COURT OF APPEALS OF VIRGINIA

Present: Judges Bumgardner, Clements and McClanahan Argued at Salem, Virginia

BRANDY NICHOLE WIMMER MEMORANDUM OPINION* BY v. Record No. 0977-04-3 JUDGE JEAN HARRISON CLEMENTS AUGUST 2, 2005 COMMONWEALTH OF VIRGINIA

FROM THE CIRCUIT COURT OF ROANOKE COUNTY Robert P. Doherty, Jr., Judge

John Weber, III (Weber Pearson PC, on brief), for appellant.

Virginia B. Theisen, Assistant Attorney General (Judith Williams Jagdmann, Attorney General; Alice T. Armstrong, Assistant Attorney General, on brief), for appellee.

Brandy Nichole Wimmer (appellant) was convicted in a jury trial of felony child abuse or

neglect, in violation of Code § 18.2-371.1(B). On appeal, appellant contends the trial court erred in

(1) refusing to grant her motion to strike on the ground that the evidence was insufficient, as a

matter of law, to sustain her conviction and (2) admitting prejudicial testimony regarding the

relationship between appellant and her mother. For the reasons that follow, we affirm appellant’s

conviction.

As the parties are fully conversant with the record in this case, and because this

memorandum opinion carries no precedential value, this opinion recites only those facts and

incidents of the proceedings as are necessary to the parties’ understanding of the disposition of this

appeal.

* Pursuant to Code § 17.1-413, this opinion is not designated for publication. I. BACKGROUND

Under familiar principles of appellate review, we view the evidence and the inferences that

may be reasonably drawn from the evidence in a light most favorable to the Commonwealth, the

party prevailing below. See Garcia v. Commonwealth, 40 Va. App. 184, 189, 578 S.E.2d 97, 99

(2003). So viewed, the facts show that appellant’s daughter, M.W., was born prematurely on July

1, 2002. She remained in the neonatal intensive care unit for the first two months of her life,

after which she went home in the care of her mother. Appellant lived at the time in the home of

her mother.

As is common with premature babies, M.W. had difficulty regulating her breathing and

heart rates. Thus, M.W.’s breathing and heart rates had to be carefully monitored. In the event

that M.W. suffered either apnea (the failure of breath) or bradycardia (slowed heartbeat), medical

treatment had to be immediately rendered. M.W. was therefore placed on an apnea monitor, a

device that alerts the caregiver of abnormalities in the child’s respiratory or heart rate, and

appellant was trained by medical staff in the use of the monitor.
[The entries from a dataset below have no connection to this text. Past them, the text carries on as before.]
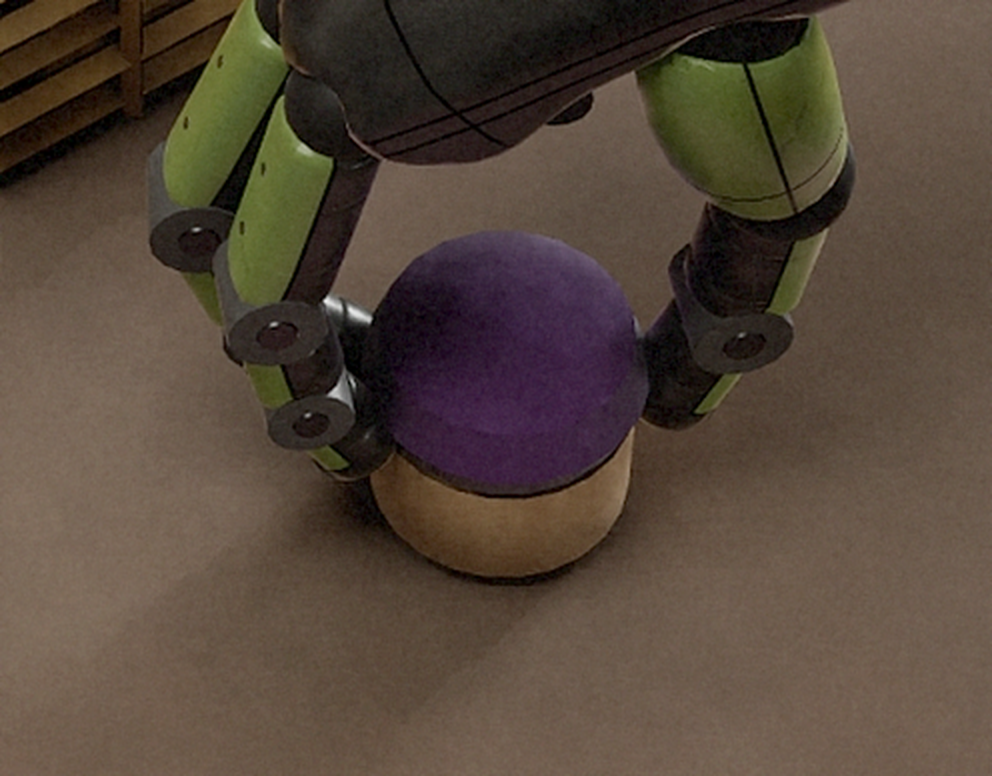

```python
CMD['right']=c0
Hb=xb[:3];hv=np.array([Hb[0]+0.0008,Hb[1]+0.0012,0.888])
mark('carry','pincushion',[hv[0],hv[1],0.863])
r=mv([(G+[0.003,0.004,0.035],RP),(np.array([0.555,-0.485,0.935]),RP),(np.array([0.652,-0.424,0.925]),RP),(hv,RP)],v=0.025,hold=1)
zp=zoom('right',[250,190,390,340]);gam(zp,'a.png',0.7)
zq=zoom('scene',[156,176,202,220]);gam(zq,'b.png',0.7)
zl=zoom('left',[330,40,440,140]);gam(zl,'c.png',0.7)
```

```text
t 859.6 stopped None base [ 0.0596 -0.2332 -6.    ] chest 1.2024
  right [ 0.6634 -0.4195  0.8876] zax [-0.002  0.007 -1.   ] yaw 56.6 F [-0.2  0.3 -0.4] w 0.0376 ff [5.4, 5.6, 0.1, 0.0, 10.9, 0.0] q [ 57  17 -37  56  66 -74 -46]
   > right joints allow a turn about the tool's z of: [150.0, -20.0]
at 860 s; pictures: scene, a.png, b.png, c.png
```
The apnea monitor provided for

M.W. emitted an audible alarm when the child suffered either apnea or bradycardia, and the

alarm continued to sound until the triggering condition abated or the machine was turned off by

pushing a specific series of buttons. The monitor was also equipped with a memory chip that

recorded the date and time of any episode of lapsed respiration or low heart rate that triggered

the monitor’s alarm.

According to Dr. Joseph Tamez, M.W.’s doctor and a specialist in pediatric

pulmonology, there are three possible outcomes when an apnea event triggers the monitor alarm,

depending in large part on how quickly the child’s condition is resolved: (1) the child may

recover with no difficulty; (2) if the event is prolonged, the child’s oxygen level may drop,

leading to circulatory and heart-rate problems; or (3) in the most severe situations, the child may

-2- suffer life-threatening cardiac or respiratory arrest. Appellant was instructed that, in order to

prevent the most severe consequences M.W. might suffer from such an event, she was to respond

to the monitor alarm within ten seconds. Upon hearing the alarm, she was to immediately look

for “any outward signs of distress” in M.W.1 If she noticed any signs of distress, she was to take

immediate steps to restore M.W.’s breathing and heart rates, starting with simple touching and

progressing to CPR. If the child did not immediately recover, appellant was to seek medical care

for the child. If, on the other hand, the child had no outward signs of distress and the monitor

was still sounding, appellant was instructed to check the monitor and make sure the leads from

the machine were still properly connected to the child. If the leads were connected and the

monitor appeared to be functioning properly, appellant was instructed “to call the pediatrician

and the home care company” that provided the monitor and the training for it. Despite the lack

of outward signs of distress, the child needed to be evaluated because low heart rates were not

always accompanied by outward symptoms.

Appellant was well versed in the proper use of M.W.’s apnea monitor. A friend of

appellant testified that she had heard M.W.’s monitor alarm sound more than once, and appellant

responded appropriately each time. Dr. Andrea Muelenaer, a medical expert in the field of

pediatric pulmonology who reviewed the record of the home monitor that registered M.W.’s

heart and respiratory rates, testified that appellant’s compliance with the prescribed use of the

monitor from October 23, 2002, through November 3, 2002, was “excellent,” meaning that

appellant used the monitor “most of the time.”2

1 Signs of distress include lips and gums that are not “nice and pink,” whitened palms, raised eyebrows, flared nostrils, grunting, or concavities beneath the child’s ribcage during inhalation. 2 Dr. Muelenaer noted that there were some gaps in the monitor’s usage record, but explained that such gaps were normal and typically represented times that the child was “being -3- On the morning of Friday, November 1, 2002, M.W. received her four-month

immunizations. Appellant was told that M.W. would probably be “fussy” for the rest of the day

and might develop a fever. That afternoon and evening, appellant packed her belongings for an

impending move from her mother’s home, while her friend Malinda Beckner cared for M.W. at

Beckner’s apartment. Before leaving M.W. with Beckner, appellant showed Beckner how to use

the monitor and told her to check the baby if the monitor alarm sounded and call for help if

necessary. At approximately 11:00 p.m., appellant arrived at Beckner’s apartment. M.W. had

sustained no injuries while in Beckner’s care and appeared healthy.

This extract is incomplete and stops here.